Pearl found herself almost convinced; there really didn't seem to be anything the No-scaled-not-prey alpha would gain from all of this, and more importantly…
More importantly, Ember still seemed less depressed and more alive than before. If anyone, even someone with his memories as his ability allowed, were to try and fake being him, they would not be acting this way. They would be falling back to how he had acted the entire time either she or Storm had known him. She was not a devious person, but even she could see that.
Then, a short time later, Ember stopped and stepped aside, she turned a corner, and she could see something else. The moon and stars, above an endless expanse of water.
She flung herself out into the sky without a second thought. The next little while was spent lost in the joys of being free once more, and she didn't think about Ember or Drago or her own difficulties at all.
All she knew was that she was free.
But once she calmed down and started thinking again, and noticed that in her revelry she was almost out of sight of the mountain, she was sure. This was Ember; on top of everything else, he had not even tried to stop her. Sure, it could be tricky manipulation, it could be a long game that got him something he could not get if he revealed himself now, but she just didn't think that was it. The bad alpha wasn't a schemer; he had killed Gold for no reason, and Pearl was pretty sure that was a bad move for anyone who tried to get the most out of a situation by planning and plots.
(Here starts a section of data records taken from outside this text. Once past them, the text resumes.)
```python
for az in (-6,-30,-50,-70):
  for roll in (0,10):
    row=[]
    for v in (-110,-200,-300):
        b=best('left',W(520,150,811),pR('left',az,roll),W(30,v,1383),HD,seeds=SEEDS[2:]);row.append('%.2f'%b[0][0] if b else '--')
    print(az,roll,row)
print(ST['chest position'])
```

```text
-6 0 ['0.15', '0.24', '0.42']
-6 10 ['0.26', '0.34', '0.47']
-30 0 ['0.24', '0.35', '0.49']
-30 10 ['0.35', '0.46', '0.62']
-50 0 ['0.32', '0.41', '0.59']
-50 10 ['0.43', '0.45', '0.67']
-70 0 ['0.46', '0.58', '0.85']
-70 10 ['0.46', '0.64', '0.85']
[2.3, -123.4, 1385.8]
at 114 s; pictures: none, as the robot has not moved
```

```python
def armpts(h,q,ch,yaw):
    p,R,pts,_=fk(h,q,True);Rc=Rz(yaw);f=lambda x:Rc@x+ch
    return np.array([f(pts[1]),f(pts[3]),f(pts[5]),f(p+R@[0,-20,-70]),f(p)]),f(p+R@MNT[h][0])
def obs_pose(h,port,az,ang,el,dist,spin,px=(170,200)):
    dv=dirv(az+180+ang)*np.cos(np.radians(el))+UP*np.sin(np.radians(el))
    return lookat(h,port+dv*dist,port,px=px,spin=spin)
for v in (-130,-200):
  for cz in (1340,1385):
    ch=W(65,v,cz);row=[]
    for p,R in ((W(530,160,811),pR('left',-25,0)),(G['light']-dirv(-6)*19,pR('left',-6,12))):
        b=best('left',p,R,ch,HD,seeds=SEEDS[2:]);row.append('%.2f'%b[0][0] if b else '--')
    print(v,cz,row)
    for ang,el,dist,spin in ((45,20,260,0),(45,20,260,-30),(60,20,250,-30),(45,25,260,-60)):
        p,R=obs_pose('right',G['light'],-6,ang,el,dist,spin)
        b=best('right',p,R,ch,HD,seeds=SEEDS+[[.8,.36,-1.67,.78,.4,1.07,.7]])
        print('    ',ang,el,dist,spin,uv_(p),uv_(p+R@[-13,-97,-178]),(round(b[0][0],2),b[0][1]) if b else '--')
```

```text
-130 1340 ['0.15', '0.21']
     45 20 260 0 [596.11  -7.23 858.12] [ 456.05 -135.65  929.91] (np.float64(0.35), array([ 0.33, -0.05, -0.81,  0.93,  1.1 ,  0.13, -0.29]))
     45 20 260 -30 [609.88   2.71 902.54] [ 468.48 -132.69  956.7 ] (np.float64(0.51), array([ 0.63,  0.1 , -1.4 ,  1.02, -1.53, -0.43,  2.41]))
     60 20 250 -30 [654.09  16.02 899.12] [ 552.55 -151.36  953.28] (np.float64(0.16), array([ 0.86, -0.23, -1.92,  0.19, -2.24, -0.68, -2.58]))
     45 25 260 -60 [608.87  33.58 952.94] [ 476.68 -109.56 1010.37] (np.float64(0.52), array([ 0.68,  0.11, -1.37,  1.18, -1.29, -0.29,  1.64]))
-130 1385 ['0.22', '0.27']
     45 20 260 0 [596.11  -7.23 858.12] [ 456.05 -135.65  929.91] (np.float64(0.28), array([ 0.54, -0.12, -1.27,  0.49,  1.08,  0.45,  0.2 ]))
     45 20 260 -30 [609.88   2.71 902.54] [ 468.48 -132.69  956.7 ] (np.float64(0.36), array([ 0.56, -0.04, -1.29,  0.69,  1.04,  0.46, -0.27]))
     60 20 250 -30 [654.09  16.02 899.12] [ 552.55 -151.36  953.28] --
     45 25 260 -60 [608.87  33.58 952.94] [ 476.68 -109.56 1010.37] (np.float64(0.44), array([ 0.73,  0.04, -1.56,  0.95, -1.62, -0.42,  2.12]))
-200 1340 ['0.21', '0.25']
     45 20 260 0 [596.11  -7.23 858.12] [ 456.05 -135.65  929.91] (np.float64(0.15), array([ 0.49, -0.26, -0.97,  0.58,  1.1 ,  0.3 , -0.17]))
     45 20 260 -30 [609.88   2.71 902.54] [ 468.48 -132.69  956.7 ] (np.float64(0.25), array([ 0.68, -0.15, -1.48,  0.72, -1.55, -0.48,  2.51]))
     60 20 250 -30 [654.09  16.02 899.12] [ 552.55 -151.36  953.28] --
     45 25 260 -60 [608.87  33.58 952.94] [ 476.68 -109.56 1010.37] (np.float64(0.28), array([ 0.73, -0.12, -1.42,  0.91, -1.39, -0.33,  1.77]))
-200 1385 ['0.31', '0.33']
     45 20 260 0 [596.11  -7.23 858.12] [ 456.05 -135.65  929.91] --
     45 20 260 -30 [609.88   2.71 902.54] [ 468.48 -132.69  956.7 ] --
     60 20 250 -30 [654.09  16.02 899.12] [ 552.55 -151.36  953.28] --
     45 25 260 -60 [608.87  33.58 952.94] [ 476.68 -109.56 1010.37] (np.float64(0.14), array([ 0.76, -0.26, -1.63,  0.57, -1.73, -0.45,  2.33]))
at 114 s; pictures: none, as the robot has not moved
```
She didn't believe it; everything was, if not well, then infinitely better than she had thought. Her life might still break out of the cycle of bad things and pain and misery. This might still be the start of a better existence. Here, diving and swooping in the cold night sky, she could believe that.
Author's Note: Another reason I went with the other possible answer in canon was this segment of the story; getting rid of Drago's forces requires either summary and skipping over what happened here, bloated subplots that cover the same beats his brief time on Drago's ship did, or outright ridiculous OOC moments (such as Ember having the Bewilderbeast just trash Drago's fleet, or leaving it all as it was after seeing through Drago's memories just how much of a problem his assembled forces would be). Because this story isn't even really about the villains, let alone Drago in general, let alone his forces and subordinates after he dies, it wouldn't make much sense to spend too much time on them. I think I did a passable job of skimming over it without hitting any major pitfalls aside from the first listed compromise.
Or maybe not. Well, at least this isn't canon. That doesn't take any pressure off when it comes to trying my best, but it does relieve a lot of my worry over whether my best does the story justice; I have intentionally handicapped myself by following the path I deemed suboptimal. It would be foolish to expect doing so to be easy or quite as good as canon. It's still interesting, and that's really all one needs for an AU miniseries, something interesting with a story to tell and enough pull to keep my attention long enough to tell it.